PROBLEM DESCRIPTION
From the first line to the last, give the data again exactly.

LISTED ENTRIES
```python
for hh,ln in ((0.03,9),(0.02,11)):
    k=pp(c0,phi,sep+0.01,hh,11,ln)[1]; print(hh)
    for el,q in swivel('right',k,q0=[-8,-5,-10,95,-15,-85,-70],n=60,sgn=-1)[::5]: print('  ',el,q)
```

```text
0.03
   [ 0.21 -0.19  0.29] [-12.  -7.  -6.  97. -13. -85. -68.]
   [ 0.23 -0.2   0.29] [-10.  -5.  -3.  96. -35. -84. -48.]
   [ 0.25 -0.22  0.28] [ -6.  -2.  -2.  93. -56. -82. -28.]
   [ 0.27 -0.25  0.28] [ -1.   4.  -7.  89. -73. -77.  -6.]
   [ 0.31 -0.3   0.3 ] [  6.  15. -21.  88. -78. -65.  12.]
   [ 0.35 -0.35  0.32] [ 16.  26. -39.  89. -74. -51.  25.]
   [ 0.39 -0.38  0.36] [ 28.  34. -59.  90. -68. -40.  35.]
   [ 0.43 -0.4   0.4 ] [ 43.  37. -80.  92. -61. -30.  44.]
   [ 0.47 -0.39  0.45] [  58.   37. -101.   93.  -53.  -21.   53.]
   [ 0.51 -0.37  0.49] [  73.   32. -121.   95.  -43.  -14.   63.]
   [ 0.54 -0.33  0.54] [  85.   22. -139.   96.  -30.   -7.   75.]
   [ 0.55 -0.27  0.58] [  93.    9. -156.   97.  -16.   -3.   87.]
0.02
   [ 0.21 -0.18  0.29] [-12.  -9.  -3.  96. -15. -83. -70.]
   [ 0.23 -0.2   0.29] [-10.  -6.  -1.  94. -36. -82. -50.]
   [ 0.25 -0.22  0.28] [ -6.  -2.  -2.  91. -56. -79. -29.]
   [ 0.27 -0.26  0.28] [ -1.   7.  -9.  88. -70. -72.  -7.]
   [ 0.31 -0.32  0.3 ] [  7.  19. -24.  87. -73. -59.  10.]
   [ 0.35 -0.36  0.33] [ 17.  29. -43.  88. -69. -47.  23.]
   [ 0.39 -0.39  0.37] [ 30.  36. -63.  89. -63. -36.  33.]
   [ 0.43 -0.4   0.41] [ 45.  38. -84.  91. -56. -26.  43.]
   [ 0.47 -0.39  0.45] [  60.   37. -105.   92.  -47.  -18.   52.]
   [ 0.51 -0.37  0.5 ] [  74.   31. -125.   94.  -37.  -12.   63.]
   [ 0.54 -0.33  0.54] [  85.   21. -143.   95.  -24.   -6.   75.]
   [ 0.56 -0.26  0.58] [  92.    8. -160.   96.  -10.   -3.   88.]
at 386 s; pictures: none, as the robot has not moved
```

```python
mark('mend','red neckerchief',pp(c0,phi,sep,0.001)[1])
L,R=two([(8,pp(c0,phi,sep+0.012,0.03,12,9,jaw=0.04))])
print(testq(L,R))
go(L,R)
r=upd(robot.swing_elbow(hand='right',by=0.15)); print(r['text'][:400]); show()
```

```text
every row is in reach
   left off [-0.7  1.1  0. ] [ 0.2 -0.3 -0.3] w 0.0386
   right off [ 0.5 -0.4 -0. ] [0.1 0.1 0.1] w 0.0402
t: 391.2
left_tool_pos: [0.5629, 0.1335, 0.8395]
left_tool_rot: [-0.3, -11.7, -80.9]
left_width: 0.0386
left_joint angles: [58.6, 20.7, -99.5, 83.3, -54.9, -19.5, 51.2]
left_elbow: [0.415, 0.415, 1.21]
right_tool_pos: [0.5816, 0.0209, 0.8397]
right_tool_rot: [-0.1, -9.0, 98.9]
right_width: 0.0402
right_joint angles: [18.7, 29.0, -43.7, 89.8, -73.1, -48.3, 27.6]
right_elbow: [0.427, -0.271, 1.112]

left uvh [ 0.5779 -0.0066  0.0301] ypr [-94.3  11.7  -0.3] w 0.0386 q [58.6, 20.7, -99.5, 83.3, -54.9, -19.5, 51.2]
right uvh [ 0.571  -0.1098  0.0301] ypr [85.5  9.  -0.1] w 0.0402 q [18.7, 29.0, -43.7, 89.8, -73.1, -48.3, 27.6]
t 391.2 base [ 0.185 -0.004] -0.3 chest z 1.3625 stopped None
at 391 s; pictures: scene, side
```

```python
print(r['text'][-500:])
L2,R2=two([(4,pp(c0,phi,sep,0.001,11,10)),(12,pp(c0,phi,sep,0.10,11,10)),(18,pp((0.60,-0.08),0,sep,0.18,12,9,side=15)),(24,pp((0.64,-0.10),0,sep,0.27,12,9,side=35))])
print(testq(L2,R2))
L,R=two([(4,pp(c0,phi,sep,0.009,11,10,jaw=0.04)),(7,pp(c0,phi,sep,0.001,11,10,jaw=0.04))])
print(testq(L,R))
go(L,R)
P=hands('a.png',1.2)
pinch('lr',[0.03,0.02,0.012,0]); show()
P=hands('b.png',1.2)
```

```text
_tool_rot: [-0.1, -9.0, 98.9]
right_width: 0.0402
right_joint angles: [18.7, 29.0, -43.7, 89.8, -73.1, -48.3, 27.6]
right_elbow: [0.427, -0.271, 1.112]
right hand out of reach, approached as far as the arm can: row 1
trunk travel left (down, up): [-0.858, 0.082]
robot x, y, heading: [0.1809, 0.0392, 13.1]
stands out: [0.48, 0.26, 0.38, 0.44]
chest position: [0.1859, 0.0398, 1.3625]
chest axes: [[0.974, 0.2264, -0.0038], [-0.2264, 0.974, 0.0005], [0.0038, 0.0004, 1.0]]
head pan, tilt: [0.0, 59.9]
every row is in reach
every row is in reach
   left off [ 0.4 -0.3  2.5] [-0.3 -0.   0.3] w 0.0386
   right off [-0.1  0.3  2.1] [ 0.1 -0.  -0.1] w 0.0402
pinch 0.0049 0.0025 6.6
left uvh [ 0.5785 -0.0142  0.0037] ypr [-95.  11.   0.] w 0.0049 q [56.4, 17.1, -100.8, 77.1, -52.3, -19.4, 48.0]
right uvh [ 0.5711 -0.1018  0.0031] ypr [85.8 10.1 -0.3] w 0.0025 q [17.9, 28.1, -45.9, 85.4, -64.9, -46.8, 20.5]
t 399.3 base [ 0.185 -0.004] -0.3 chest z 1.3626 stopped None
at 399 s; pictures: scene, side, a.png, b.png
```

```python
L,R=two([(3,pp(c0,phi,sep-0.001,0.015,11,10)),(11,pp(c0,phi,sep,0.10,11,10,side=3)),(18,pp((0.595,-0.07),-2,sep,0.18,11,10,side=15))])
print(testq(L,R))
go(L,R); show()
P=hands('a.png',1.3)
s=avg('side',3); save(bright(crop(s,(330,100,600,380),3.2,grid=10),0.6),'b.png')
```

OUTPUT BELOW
```python
for hh,ln in ((0.03,9),(0.02,11)):
    k=pp(c0,phi,sep+0.01,hh,11,ln)[1]; print(hh)
    for el,q in swivel('right',k,q0=[-8,-5,-10,95,-15,-85,-70],n=60,sgn=-1)[::5]: print('  ',el,q)
```

```text
0.03
   [ 0.21 -0.19  0.29] [-12.  -7.  -6.  97. -13. -85. -68.]
   [ 0.23 -0.2   0.29] [-10.  -5.  -3.  96. -35. -84. -48.]
   [ 0.25 -0.22  0.28] [ -6.  -2.  -2.  93. -56. -82. -28.]
   [ 0.27 -0.25  0.28] [ -1.   4.  -7.  89. -73. -77.  -6.]
   [ 0.31 -0.3   0.3 ] [  6.  15. -21.  88. -78. -65.  12.]
   [ 0.35 -0.35  0.32] [ 16.  26. -39.  89. -74. -51.  25.]
   [ 0.39 -0.38  0.36] [ 28.  34. -59.  90. -68. -40.  35.]
   [ 0.43 -0.4   0.4 ] [ 43.  37. -80.  92. -61. -30.  44.]
   [ 0.47 -0.39  0.45] [  58.   37. -101.   93.  -53.  -21.   53.]
   [ 0.51 -0.37  0.49] [  73.   32. -121.   95.  -43.  -14.   63.]
   [ 0.54 -0.33  0.54] [  85.   22. -139.   96.  -30.   -7.   75.]
   [ 0.55 -0.27  0.58] [  93.    9. -156.   97.  -16.   -3.   87.]
0.02
   [ 0.21 -0.18  0.29] [-12.  -9.  -3.  96. -15. -83. -70.]
   [ 0.23 -0.2   0.29] [-10.  -6.  -1.  94. -36. -82. -50.]
   [ 0.25 -0.22  0.28] [ -6.  -2.  -2.  91. -56. -79. -29.]
   [ 0.27 -0.26  0.28] [ -1.   7.  -9.  88. -70. -72.  -7.]
   [ 0.31 -0.32  0.3 ] [  7.  19. -24.  87. -73. -59.  10.]
   [ 0.35 -0.36  0.33] [ 17.  29. -43.  88. -69. -47.  23.]
   [ 0.39 -0.39  0.37] [ 30.  36. -63.  89. -63. -36.  33.]
   [ 0.43 -0.4   0.41] [ 45.  38. -84.  91. -56. -26.  43.]
   [ 0.47 -0.39  0.45] [  60.   37. -105.   92.  -47.  -18.   52.]
   [ 0.51 -0.37  0.5 ] [  74.   31. -125.   94.  -37.  -12.   63.]
   [ 0.54 -0.33  0.54] [  85.   21. -143.   95.  -24.   -6.   75.]
   [ 0.56 -0.26  0.58] [  92.    8. -160.   96.  -10.   -3.   88.]
at 386 s; pictures: none, as the robot has not moved
```

```python
mark('mend','red neckerchief',pp(c0,phi,sep,0.001)[1])
L,R=two([(8,pp(c0,phi,sep+0.012,0.03,12,9,jaw=0.04))])
print(testq(L,R))
go(L,R)
r=upd(robot.swing_elbow(hand='right',by=0.15)); print(r['text'][:400]); show()
```

```text
every row is in reach
   left off [-0.7  1.1  0. ] [ 0.2 -0.3 -0.3] w 0.0386
   right off [ 0.5 -0.4 -0. ] [0.1 0.1 0.1] w 0.0402
t: 391.2
left_tool_pos: [0.5629, 0.1335, 0.8395]
left_tool_rot: [-0.3, -11.7, -80.9]
left_width: 0.0386
left_joint angles: [58.6, 20.7, -99.5, 83.3, -54.9, -19.5, 51.2]
left_elbow: [0.415, 0.415, 1.21]
right_tool_pos: [0.5816, 0.0209, 0.8397]
right_tool_rot: [-0.1, -9.0, 98.9]
right_width: 0.0402
right_joint angles: [18.7, 29.0, -43.7, 89.8, -73.1, -48.3, 27.6]
right_elbow: [0.427, -0.271, 1.112]

left uvh [ 0.5779 -0.0066  0.0301] ypr [-94.3  11.7  -0.3] w 0.0386 q [58.6, 20.7, -99.5, 83.3, -54.9, -19.5, 51.2]
right uvh [ 0.571  -0.1098  0.0301] ypr [85.5  9.  -0.1] w 0.0402 q [18.7, 29.0, -43.7, 89.8, -73.1, -48.3, 27.6]
t 391.2 base [ 0.185 -0.004] -0.3 chest z 1.3625 stopped None
at 391 s; pictures: scene, side
```

```python
print(r['text'][-500:])
L2,R2=two([(4,pp(c0,phi,sep,0.001,11,10)),(12,pp(c0,phi,sep,0.10,11,10)),(18,pp((0.60,-0.08),0,sep,0.18,12,9,side=15)),(24,pp((0.64,-0.10),0,sep,0.27,12,9,side=35))])
print(testq(L2,R2))
L,R=two([(4,pp(c0,phi,sep,0.009,11,10,jaw=0.04)),(7,pp(c0,phi,sep,0.001,11,10,jaw=0.04))])
print(testq(L,R))
go(L,R)
P=hands('a.png',1.2)
pinch('lr',[0.03,0.02,0.012,0]); show()
P=hands('b.png',1.2)
```

```text
_tool_rot: [-0.1, -9.0, 98.9]
right_width: 0.0402
right_joint angles: [18.7, 29.0, -43.7, 89.8, -73.1, -48.3, 27.6]
right_elbow: [0.427, -0.271, 1.112]
right hand out of reach, approached as far as the arm can: row 1
trunk travel left (down, up): [-0.858, 0.082]
robot x, y, heading: [0.1809, 0.0392, 13.1]
stands out: [0.48, 0.26, 0.38, 0.44]
chest position: [0.1859, 0.0398, 1.3625]
chest axes: [[0.974, 0.2264, -0.0038], [-0.2264, 0.974, 0.0005], [0.0038, 0.0004, 1.0]]
head pan, tilt: [0.0, 59.9]
every row is in reach
every row is in reach
   left off [ 0.4 -0.3  2.5] [-0.3 -0.   0.3] w 0.0386
   right off [-0.1  0.3  2.1] [ 0.1 -0.  -0.1] w 0.0402
pinch 0.0049 0.0025 6.6
left uvh [ 0.5785 -0.0142  0.0037] ypr [-95.  11.   0.] w 0.0049 q [56.4, 17.1, -100.8, 77.1, -52.3, -19.4, 48.0]
right uvh [ 0.5711 -0.1018  0.0031] ypr [85.8 10.1 -0.3] w 0.0025 q [17.9, 28.1, -45.9, 85.4, -64.9, -46.8, 20.5]
t 399.3 base [ 0.185 -0.004] -0.3 chest z 1.3626 stopped None
at 399 s; pictures: scene, side, a.png, b.png
```

```python
L,R=two([(3,pp(c0,phi,sep-0.001,0.015,11,10)),(11,pp(c0,phi,sep,0.10,11,10,side=3)),(18,pp((0.595,-0.07),-2,sep,0.18,11,10,side=15))])
print(testq(L,R))
go(L,R); show()
P=hands('a.png',1.3)
s=avg('side',3); save(bright(crop(s,(330,100,600,380),3.2,grid=10),0.6),'b.png')
```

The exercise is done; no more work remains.